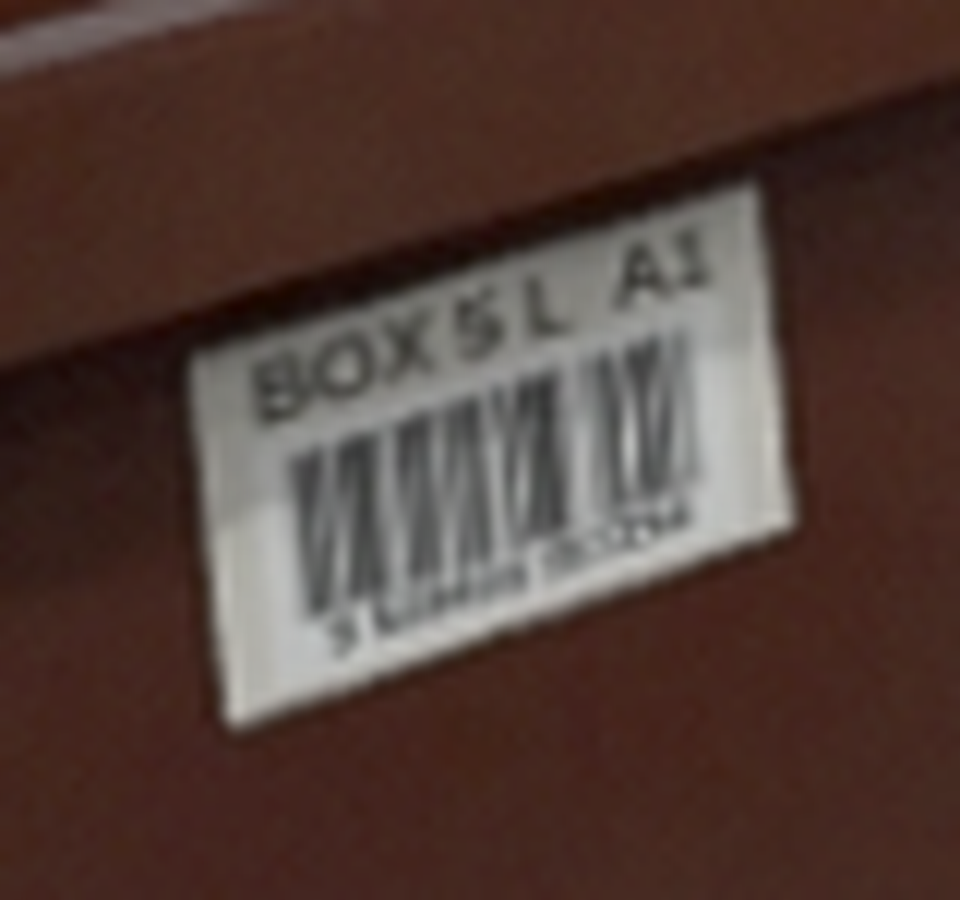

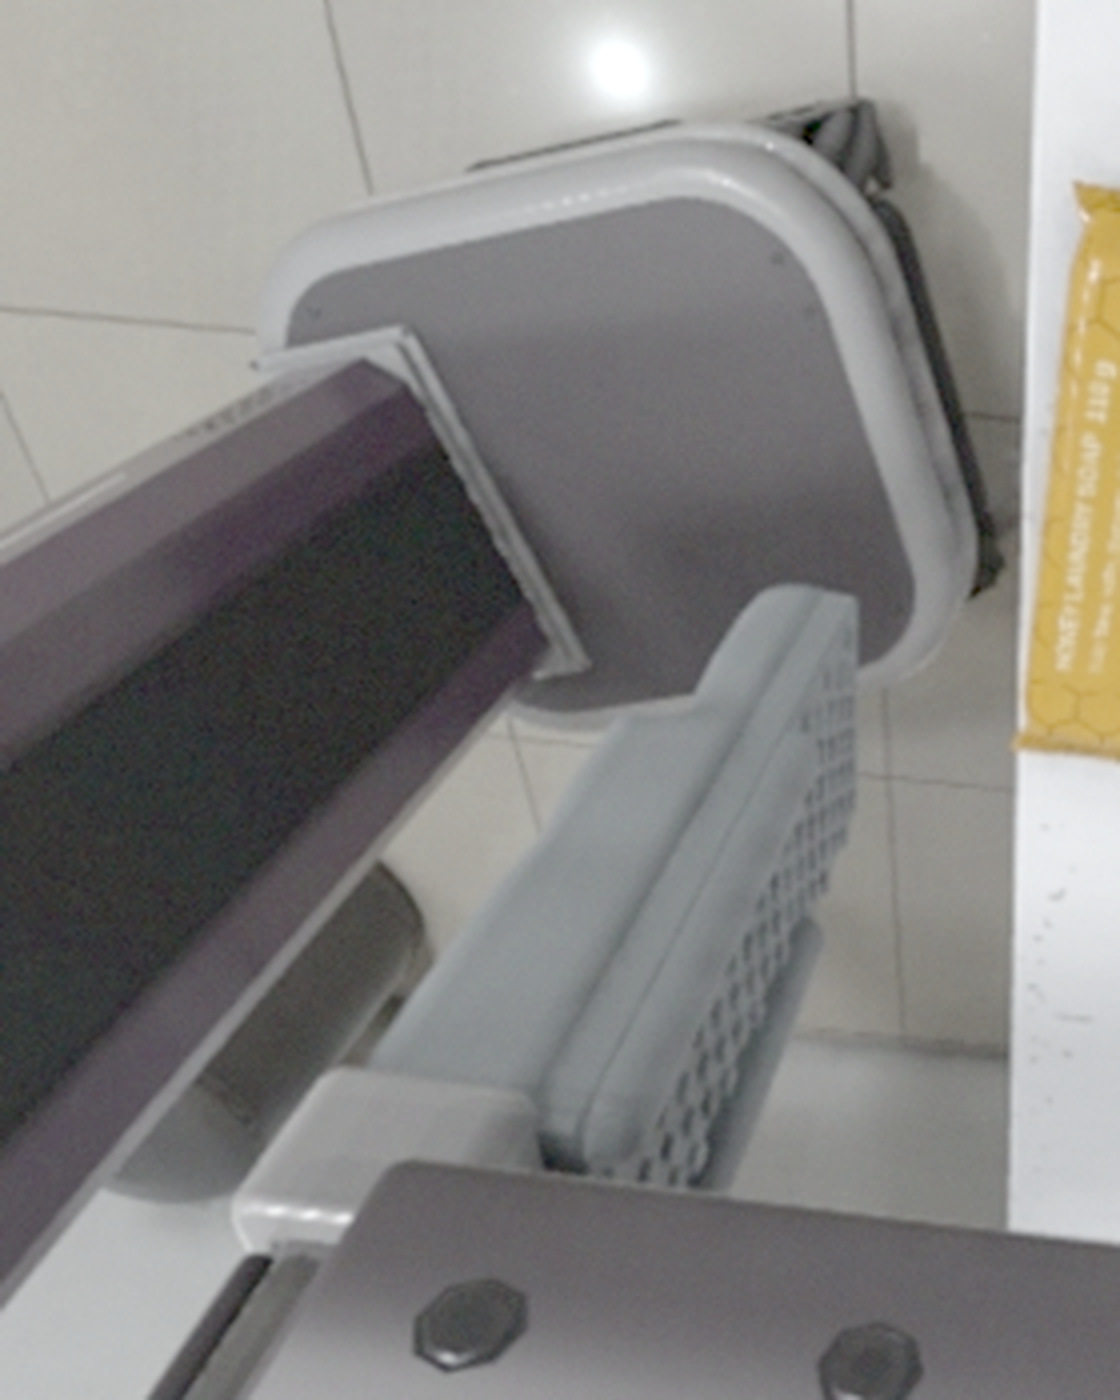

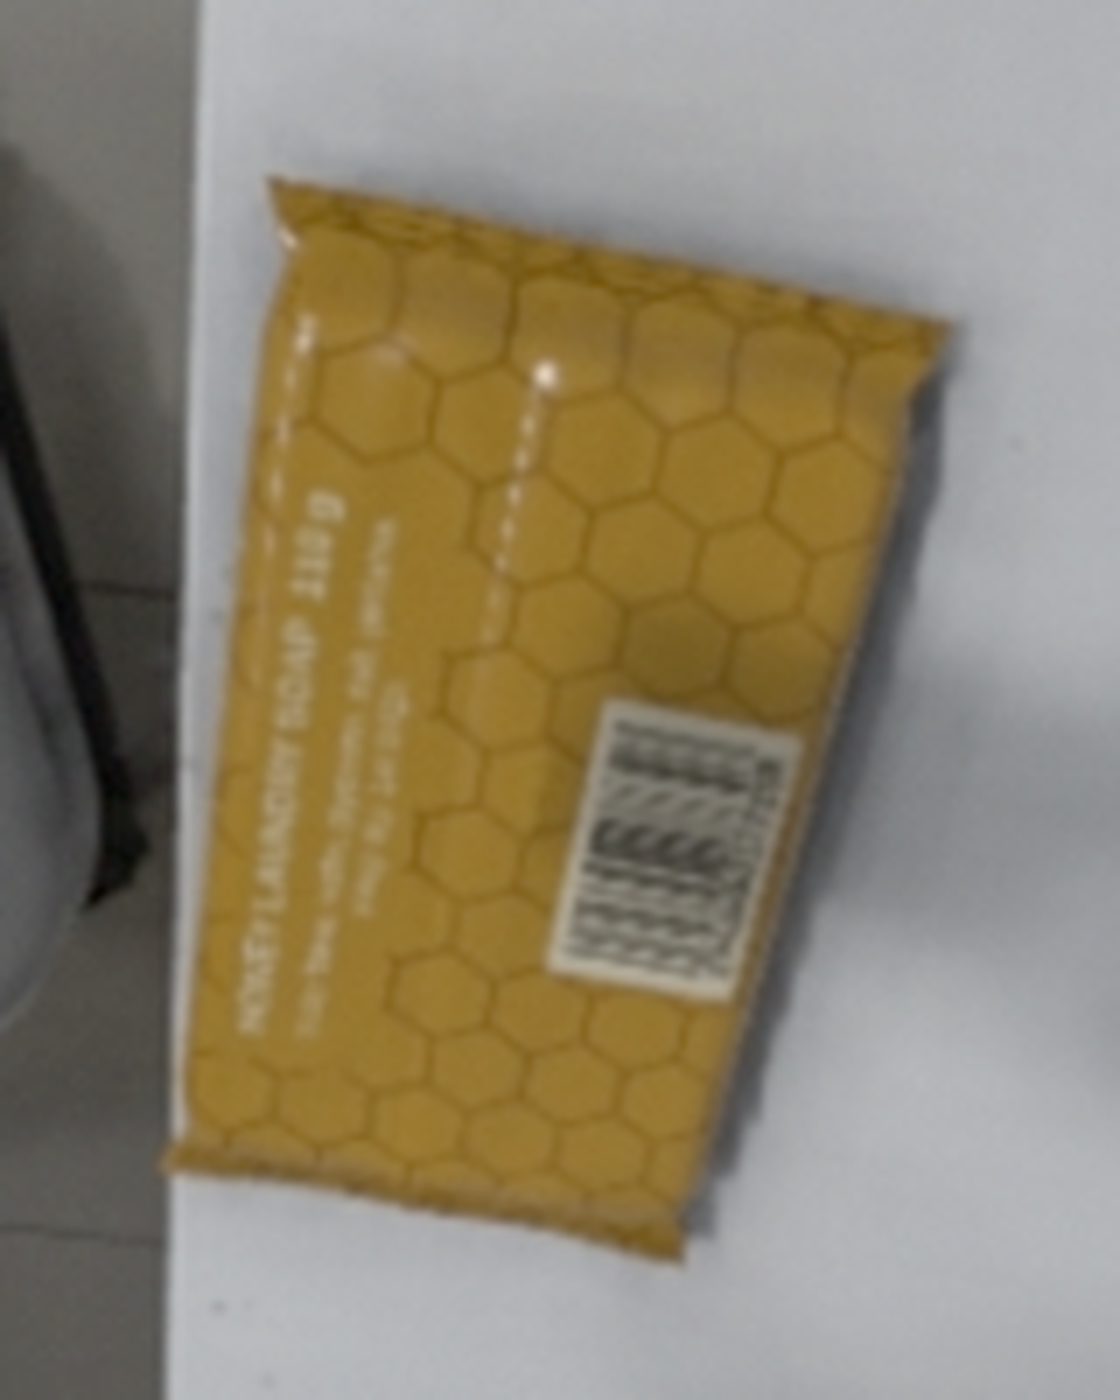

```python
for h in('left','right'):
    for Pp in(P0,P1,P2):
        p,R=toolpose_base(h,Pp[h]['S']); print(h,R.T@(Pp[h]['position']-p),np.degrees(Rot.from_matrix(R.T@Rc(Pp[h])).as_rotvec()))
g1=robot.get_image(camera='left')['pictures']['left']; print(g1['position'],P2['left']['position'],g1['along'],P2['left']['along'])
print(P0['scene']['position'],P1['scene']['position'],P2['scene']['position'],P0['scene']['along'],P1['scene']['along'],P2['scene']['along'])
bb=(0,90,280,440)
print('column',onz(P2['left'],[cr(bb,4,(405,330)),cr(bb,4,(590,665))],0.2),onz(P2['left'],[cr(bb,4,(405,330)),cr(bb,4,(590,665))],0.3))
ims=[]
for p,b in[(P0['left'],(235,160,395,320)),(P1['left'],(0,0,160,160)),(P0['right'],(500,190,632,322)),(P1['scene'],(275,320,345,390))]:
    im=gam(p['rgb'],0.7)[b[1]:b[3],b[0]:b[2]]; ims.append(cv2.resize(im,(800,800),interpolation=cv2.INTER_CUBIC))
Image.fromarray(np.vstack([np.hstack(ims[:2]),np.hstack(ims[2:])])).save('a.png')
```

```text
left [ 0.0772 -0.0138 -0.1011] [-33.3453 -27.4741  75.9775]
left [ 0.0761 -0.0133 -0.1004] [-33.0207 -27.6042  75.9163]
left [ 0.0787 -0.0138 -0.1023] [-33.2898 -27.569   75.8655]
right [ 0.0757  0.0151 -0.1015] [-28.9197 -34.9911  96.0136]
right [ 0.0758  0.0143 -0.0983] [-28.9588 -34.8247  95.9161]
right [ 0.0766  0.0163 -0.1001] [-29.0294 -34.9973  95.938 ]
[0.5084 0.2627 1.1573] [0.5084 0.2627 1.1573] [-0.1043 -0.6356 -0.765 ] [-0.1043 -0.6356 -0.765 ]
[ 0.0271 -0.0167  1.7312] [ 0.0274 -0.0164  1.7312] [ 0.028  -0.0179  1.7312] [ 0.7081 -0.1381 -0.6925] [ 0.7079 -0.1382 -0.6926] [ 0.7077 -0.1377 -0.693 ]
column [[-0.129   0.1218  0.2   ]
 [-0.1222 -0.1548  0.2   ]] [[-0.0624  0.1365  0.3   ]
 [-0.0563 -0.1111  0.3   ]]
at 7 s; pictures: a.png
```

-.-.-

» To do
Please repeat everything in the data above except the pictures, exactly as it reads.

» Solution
```python
for h in('left','right'):
    for Pp in(P0,P1,P2):
        p,R=toolpose_base(h,Pp[h]['S']); print(h,R.T@(Pp[h]['position']-p),np.degrees(Rot.from_matrix(R.T@Rc(Pp[h])).as_rotvec()))
g1=robot.get_image(camera='left')['pictures']['left']; print(g1['position'],P2['left']['position'],g1['along'],P2['left']['along'])
print(P0['scene']['position'],P1['scene']['position'],P2['scene']['position'],P0['scene']['along'],P1['scene']['along'],P2['scene']['along'])
bb=(0,90,280,440)
print('column',onz(P2['left'],[cr(bb,4,(405,330)),cr(bb,4,(590,665))],0.2),onz(P2['left'],[cr(bb,4,(405,330)),cr(bb,4,(590,665))],0.3))
ims=[]
for p,b in[(P0['left'],(235,160,395,320)),(P1['left'],(0,0,160,160)),(P0['right'],(500,190,632,322)),(P1['scene'],(275,320,345,390))]:
    im=gam(p['rgb'],0.7)[b[1]:b[3],b[0]:b[2]]; ims.append(cv2.resize(im,(800,800),interpolation=cv2.INTER_CUBIC))
Image.fromarray(np.vstack([np.hstack(ims[:2]),np.hstack(ims[2:])])).save('a.png')
```

```text
left [ 0.0772 -0.0138 -0.1011] [-33.3453 -27.4741  75.9775]
left [ 0.0761 -0.0133 -0.1004] [-33.0207 -27.6042  75.9163]
left [ 0.0787 -0.0138 -0.1023] [-33.2898 -27.569   75.8655]
right [ 0.0757  0.0151 -0.1015] [-28.9197 -34.9911  96.0136]
right [ 0.0758  0.0143 -0.0983] [-28.9588 -34.8247  95.9161]
right [ 0.0766  0.0163 -0.1001] [-29.0294 -34.9973  95.938 ]
[0.5084 0.2627 1.1573] [0.5084 0.2627 1.1573] [-0.1043 -0.6356 -0.765 ] [-0.1043 -0.6356 -0.765 ]
[ 0.0271 -0.0167  1.7312] [ 0.0274 -0.0164  1.7312] [ 0.028  -0.0179  1.7312] [ 0.7081 -0.1381 -0.6925] [ 0.7079 -0.1382 -0.6926] [ 0.7077 -0.1377 -0.693 ]
column [[-0.129   0.1218  0.2   ]
 [-0.1222 -0.1548  0.2   ]] [[-0.0624  0.1365  0.3   ]
 [-0.0563 -0.1111  0.3   ]]
at 7 s; pictures: a.png
```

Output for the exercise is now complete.